Par acte de commissaire de justice en date du 22 octobre 2025, M. [V] [B] et Mme [C] [W] en leur qualité de représentants légaux de [L] [B] ont fait assigner la société Pacifica, assureur de l’automobiliste, devant le juge des référés du tribunal judiciaire de Saint-Etienne, afin d’obtenir la désignation d’un expert et le versement d’une provision.
Par acte de commissaire de justice en date du 22 octobre 2025, M. [V] [B] et Mme [C] [W] en leur qualité de représentants légaux de M. [L] [B] ont procédé à l’appel en cause de la CPAM de la Loire.
L’affaire est retenue à l’audience du 4 décembre 2026.

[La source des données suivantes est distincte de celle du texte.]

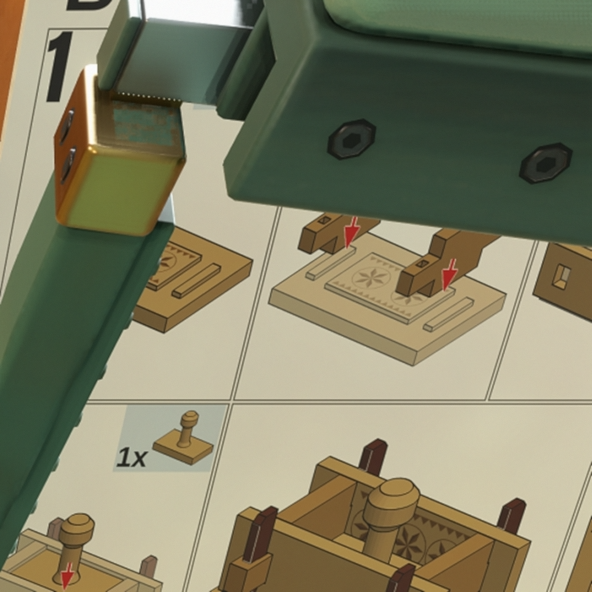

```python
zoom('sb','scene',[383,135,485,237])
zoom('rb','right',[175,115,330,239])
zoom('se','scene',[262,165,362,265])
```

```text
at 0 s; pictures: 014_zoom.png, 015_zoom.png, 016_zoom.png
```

Les requérants sollicitent la désignation d’un expert et la condamnation de Pacifica à leur payer la somme provisionnelle de 2 500 euros à valoir sur leur préjudice définitif, outre celle de 1 200 euros sur le fondement des dispositions de l’article 700 du Code de procédure civile, ainsi qu’aux entiers dépens. Ils demandent également que la consignation soit mise à la charge de la défenderesse.
Ils exposent que :
— Le certificat médical établi le 12 juillet 2024 mentionne une fracture du tibia, un déplacement du péroné et un état post-traumatique justifiant une ITT de 30 jours à compter du 17 juillet 2024,
— Une expertise des préjudices corporels et psychologiques de M. [L] [B] permettrait de faire valoir ses droits légitimes,
— [Localité 10] égard aux séquelles de M. [L] [B], il convient d’accorder une provision complémentaire de 2 500 euros,
— La SA Pacifica a refusé la désignation d’un expert judiciaire pour réaliser l’expertise amiable et a invité les demandeurs à se faire assister par leur médecin ce qui aurait entrainé des frais non pris en charge.

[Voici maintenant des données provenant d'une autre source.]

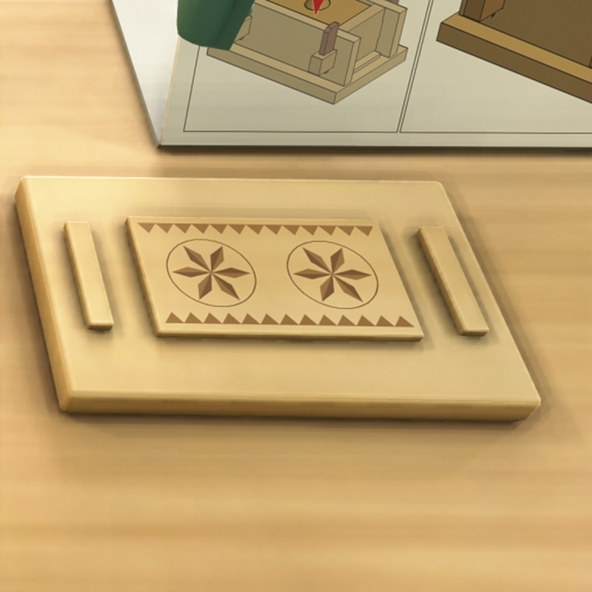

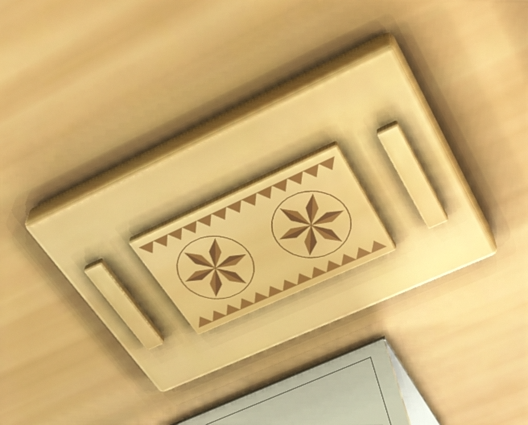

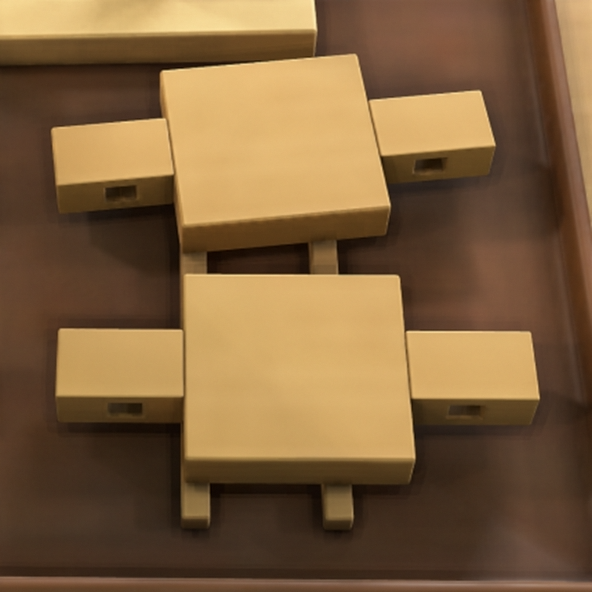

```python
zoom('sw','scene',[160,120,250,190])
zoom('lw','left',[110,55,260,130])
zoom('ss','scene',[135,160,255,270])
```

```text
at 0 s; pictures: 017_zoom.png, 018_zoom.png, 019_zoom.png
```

La SA Pacifica formule protestations et réserves d’usage quant à la mesure d’instruction sollicitée, et indique qu’elle accepte de verser une provision complémentaire d’un montant de 2 500 euros. Elle sollicite de voir débouter les requérants de leurs demandes portant sur la consignation, les frais irrépétibles de l’article 700 du Code de procédure civile et les dépens.
Elle ne s’oppose pas à la demande d’expertise mais demande que la provision à valoir sur les honoraires de l’expert soit mise à la charge exclusive des demandeurs, ces derniers ayant refusé l’expertise médicale amiable. Pour les mêmes raisons, la SA Pacifica sollicite le rejet de la demande formulée au titre de l’article 700 du Code de procédure civile et des dépens.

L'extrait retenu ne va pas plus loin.